Разумеется, на парад лучше смотреть со стороны. Когда сам участвуешь в шествии, ничего толком не видишь. В конце концов Сэмпл устала вытягивать шею, чтобы посмотреть, что происходит спереди и сзади от летучей божественной колесницы – это когда она не улыбалась и не изображала лучезарное счастье, как это положено фаворитке великого бога-царя, – и начала просто разглядывать город, тем более что раньше она его толком-то и не видела. Поначалу всё было достаточно предсказуемо – громадные монументальные здания в древнеегипетском стиле, когда-то роскошные, но теперь явно обветшавшие, остро нуждающиеся в ремонте или хотя бы в покраске, – но ближе к окраинам город начал меняться. Грандиозные храмы, торговые башни и жилые кварталы из многоквартирных домов сменились какими-то покосившимися хибарами в один – два этажа. Трущобы – как они есть: грязь, горы мусора, граффити и редкие островки чахлой растительности в виде увядших пальм. Гладя на это убожество, растянувшееся насколько хватало глаз, Сэмпл поняла, что она вообще ничего не понимает. Кто в здравом уме согласится здесь жить? Какая потерянная, исстрадавшаяся душа покинет Большую Двойную Спираль, чтобы поселиться в этом унылом и грязном гетто? Это как же надо себя не уважать… Единственный вывод, который напрашивался сам собой: обитателей этих трущоб сотворил сам Анубис – специально, чтобы заселить ещё мрачное место.
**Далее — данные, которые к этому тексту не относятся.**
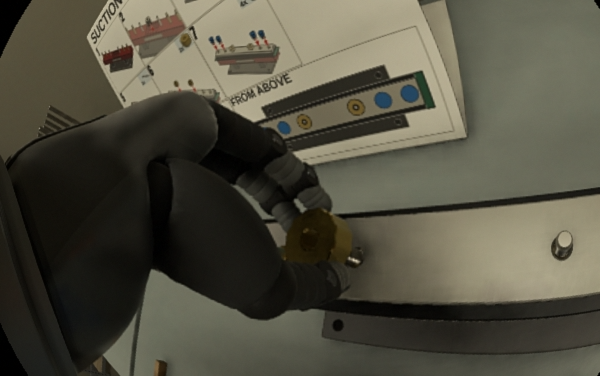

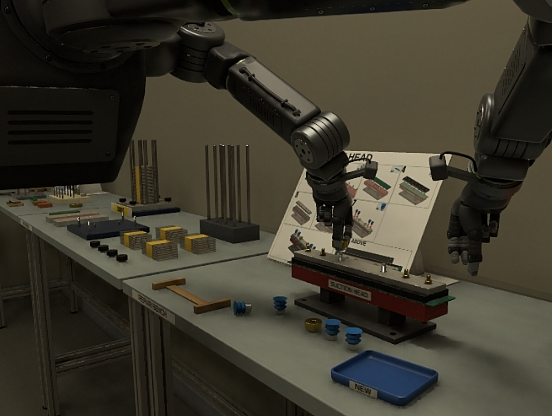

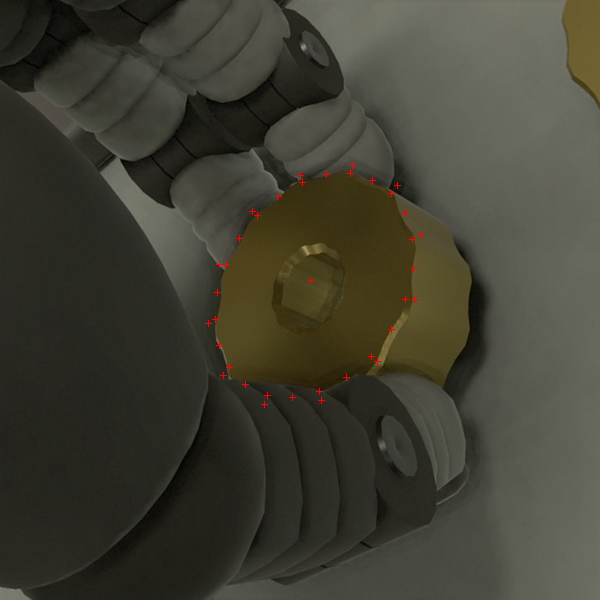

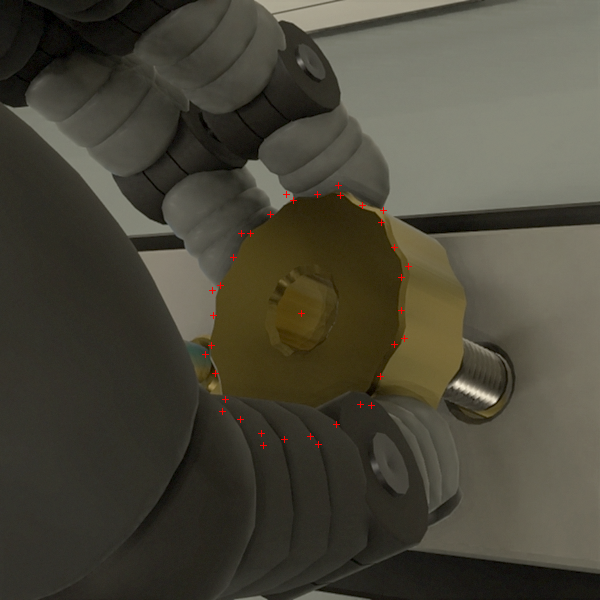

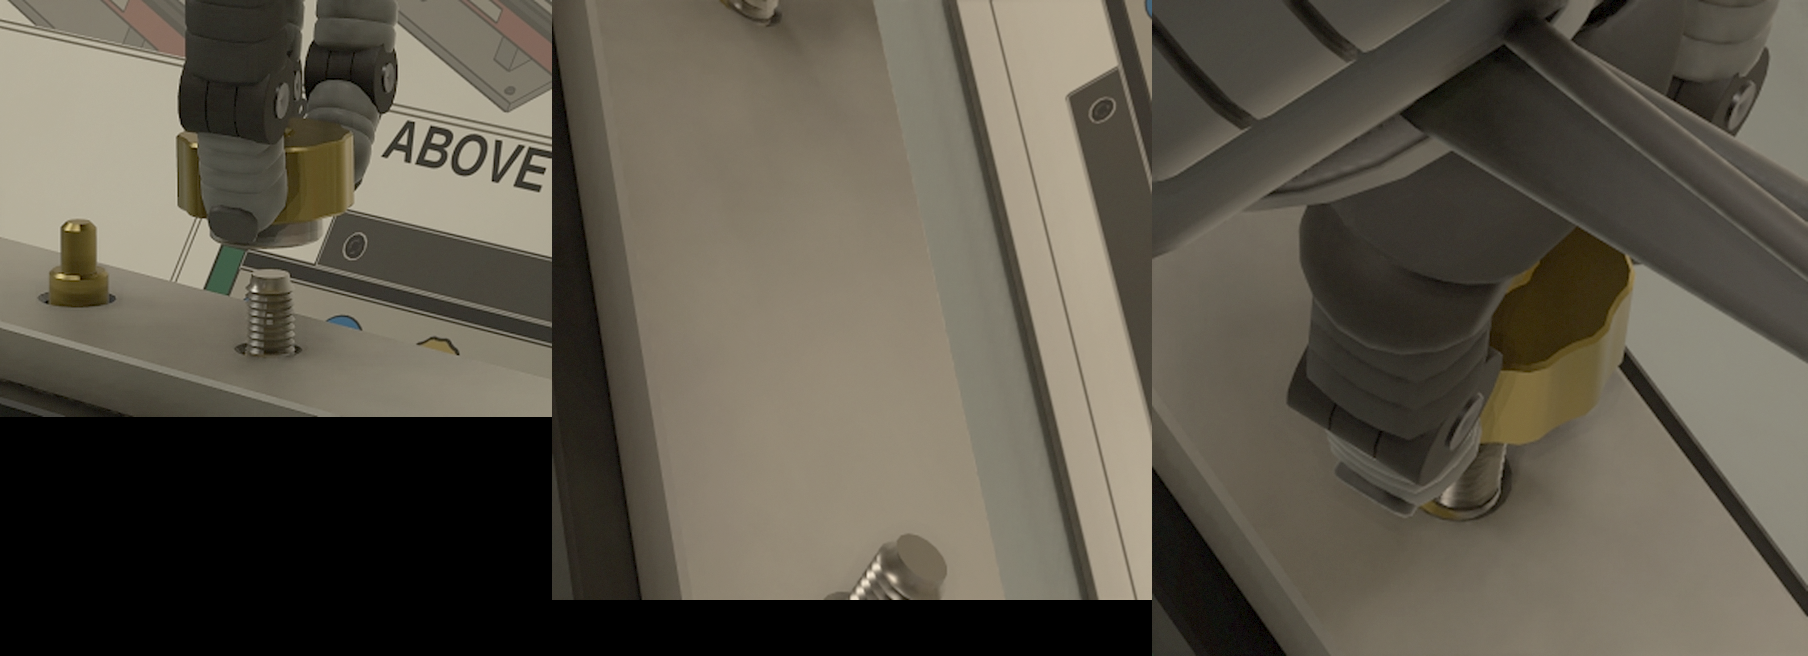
Неужели ему так сильно хочется славы и власти, что он окружил место, где воплотились его мечты, целыми милями грязи, убожества и нищеты? Сэмпл отнюдь не пыталась его осуждать с точки зрения морали. Она была не в том положении, чтобы судить других за их фантазии – с учётом того, чем сама занималась у себя в Аду. Она просто никак не могла понять, какая Анубису выгода от всей этой бессмысленной лишней работы.
* * *
– Что происходит?
Мимо на всех парах пронёсся какой-то большой динозавр, причём задом наперёд. Похоже, только Джим с безымянным зверьком оставались на месте. Весь остальной мир неожиданно сдвинулся – на пугающей скорости и обратным ходом, как в кино, когда плёнку перематывают назад. Солнце летало по небу, как заведённое: совершенно не в том направлении и с такой бешеной скоростью, что день и ночь сменяли друг друга быстрыми вспышками света и провалами темноты, будто над миром забилось огромное чёрное крыло. Или включился большой стробоскоп. Зверёк обернулся к Джиму. Его глаза в мерцающем свете казались странными и даже слегка жутковатыми, в них отражалось метафизическое смирение.
– По-моему, у нас временной облом.
– Временной облом?
– Именно.
Впрочем, зверь вёл себя так, словно всё это было в порядке вещей. Однако Джим никогда раньше не сталкивался с подобным явлением, ему было явно не по себе.
– И часто такое случается?
– Не часто, но всё же случается.
Солнце на небе теперь превратилось в серое смазанное пятно, под стать серому смазанному пейзажу. Джим подумал, что это зрелище вгоняет его в тоску – такой визуальный эквивалент затяжной депрессии.
– А эти временные обломы, они всегда происходят задом наперёд?
– Примерно половина на половину.
– Так что происходит? Мы будем стоять тут, как два идиота, пока нас не разнесёт Большим Взрывом?
Безымянный зверёк нахмурился:
– Скорее это будет Большая Имплозия, чем Большой Взрыв, если мы движемся обратным ходом. Но обычно до этого не доходит.
– Не доходит?
Зверёк покачал головой:
– Обычно нет.
– А что бывает… обычно?
– Обычно его останавливают.
– Кто останавливает?
Зверёк опять покачал головой, явно смущённый своим невежеством:
– Я не знаю.
– А как его останавливают, не знаешь?
– Не знаю.
– А что ты делаешь, когда начинается такой временной облом?
– Просто стою и жду.
– Как я понимаю, почему это бывает, ты тоже не знаешь?
– Не знаю. Но могу высказать предположение.
– Высказывай.
Зверёк избегал смотреть Джиму в глаза.
– Высказать-то я могу, но мне как-то не хочется.
Джим уже начал терять терпение. После всей похвальбы, каким отчаянным парнем был этот хомяк-переросток при жизни, его внезапная робость казалась по меньшей мере странной. Может такое быть, чтобы практичная осторожность маленького зверька со временем возобладала над былым безрассудством крутого ковбоя?